The 22-year-old self-taught personal finance phenomenon, which has built millions on TikTok, calls itself a Gen Z “financial activist.” Price makes videos and produces content about all things money, from how to build and improve your credit score, to investing less than $100.
The activism, he says, comes from the way he tries to teach his audience to use a “holistic” approach to their personal finances.
“No matter where you are in your financial situation right now, know that through education and investing in yourself, there can be greener pastures – literally as green as money,” Price said. fortune.
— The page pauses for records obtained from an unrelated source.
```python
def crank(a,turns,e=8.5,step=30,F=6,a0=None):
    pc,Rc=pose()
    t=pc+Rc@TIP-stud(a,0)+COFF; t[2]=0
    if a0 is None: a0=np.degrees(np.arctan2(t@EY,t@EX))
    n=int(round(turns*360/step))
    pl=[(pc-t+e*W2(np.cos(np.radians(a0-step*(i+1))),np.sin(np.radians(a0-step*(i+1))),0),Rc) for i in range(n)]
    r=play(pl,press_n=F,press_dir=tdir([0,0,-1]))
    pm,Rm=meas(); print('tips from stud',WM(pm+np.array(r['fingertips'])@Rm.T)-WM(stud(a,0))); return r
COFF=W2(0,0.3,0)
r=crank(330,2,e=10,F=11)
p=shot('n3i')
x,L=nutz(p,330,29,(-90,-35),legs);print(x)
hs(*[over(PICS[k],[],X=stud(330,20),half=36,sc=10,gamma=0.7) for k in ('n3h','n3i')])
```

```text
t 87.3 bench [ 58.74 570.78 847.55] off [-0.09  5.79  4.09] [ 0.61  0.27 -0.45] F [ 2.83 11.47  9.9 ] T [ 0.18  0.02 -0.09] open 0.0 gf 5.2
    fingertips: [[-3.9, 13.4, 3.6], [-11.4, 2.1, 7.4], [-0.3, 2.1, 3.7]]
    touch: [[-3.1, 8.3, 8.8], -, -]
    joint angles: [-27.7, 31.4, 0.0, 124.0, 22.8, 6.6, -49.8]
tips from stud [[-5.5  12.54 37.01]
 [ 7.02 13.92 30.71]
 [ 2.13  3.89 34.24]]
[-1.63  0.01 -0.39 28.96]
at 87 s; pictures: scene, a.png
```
After building his online platform, Price is launching his own fin-tech startup. All his work, he says, is aimed at helping Americans manage and improve their finances so that they don’t become one of the causes of stress in their lives.
“I can take my intrinsic motivation to help people [and turn it] to something that is also meaningful to me, because I personally struggled with finances at one point in my life as well,” Price said.
From pre-med to self-taught ‘financial activist’
Price was born and raised in Saugerties, New York. She began studying at SUNY Ulster as a pre-med student, but quickly discovered that the long hours hunched over the microscope in the lab class created some more pre-existing problems.
After taking her mother’s advice to try finance, she switched majors, transferred to SUNY Albany, and started a blog focused on personal finance. Which causes a YouTube channel, then TikTok which he started in December 2019.
When Price started, he mostly talked about investing. But after he saw how the COVID pandemic was affecting people’s finances — especially their investments and retirement plans — he decided to expand his subject.
“The stock market crashed, and people were furloughed or laid off. I was like, ‘I just can’t talk about investing,'” she said. “‘I need to take a step back and broaden my horizons.’ So that’s like when I started talking more about a holistic approach to personal finance.
That holistic approach, or what he calls Fin/Esse (financial essentials), focuses on managing your money in a way that takes into account the financial and non-financial aspects of your life.
“I have lupus and severe scoliosis that requires spinal fusion, which does not always allow me to function at normal hours,” she said. “Some days, I have to go and spend time recovering. With a holistic approach, I know that having an emergency fund that is larger than six to nine months for me is safer than three to nine months usually because of my medical condition.
Price says that doing something as simple as writing down your savings goals and asking yourself what you have saved, how long you have it, and what you will do if you don’t reach a specific goal, can help your chances of achieving it. financial goals.
“When you look at personal finances holistically, you can see how different parts of your life interact and influence each other,” she says. “For example, if you have a long-term relationship that causes stress or leads you down the wrong path, this is likely to affect other areas of your life as well—including your finances.”
His approach seems to suit his audience, which has grown to more than a million followers on TikTok alone, since he started posting content in December 2019. They include young women (around 18 to 25 years old), either in college or they. professional career began looking to be financially independent.
Personal finance business
Harga says social media is the main source of his income, and deep reported last year that he made $33,000 per month. She will not comment on the specific number, but told fortune that it is more than that now. He says a significant amount of his income comes from partnerships with major companies like Google, American Expressand Credit Karma.
His TikTok career didn’t come without the usual and expected online hate.
“All the financial people are like, ‘Who is this girl posting these things? She doesn’t know what she’s talking about. This is absolutely absurd. She’s just a child,'” she said.
Her mother told her to keep posting, and she did.
“When you become a financial activist, your message changes from simply trying to save money or pay off debts to encourage them to make positive social changes, such as supporting equal pay, so more women like to invest, or managing household finances. ,” he said. Price.
In one of her videos, Harga stressed the importance of investing as a woman, saying, “we tend to live longer, and face problems like the gender pay gap and pink tax,” she said.
As for himself, there is no final goal because he has not set one.
“Personal finance is dynamic. So my career should be too.”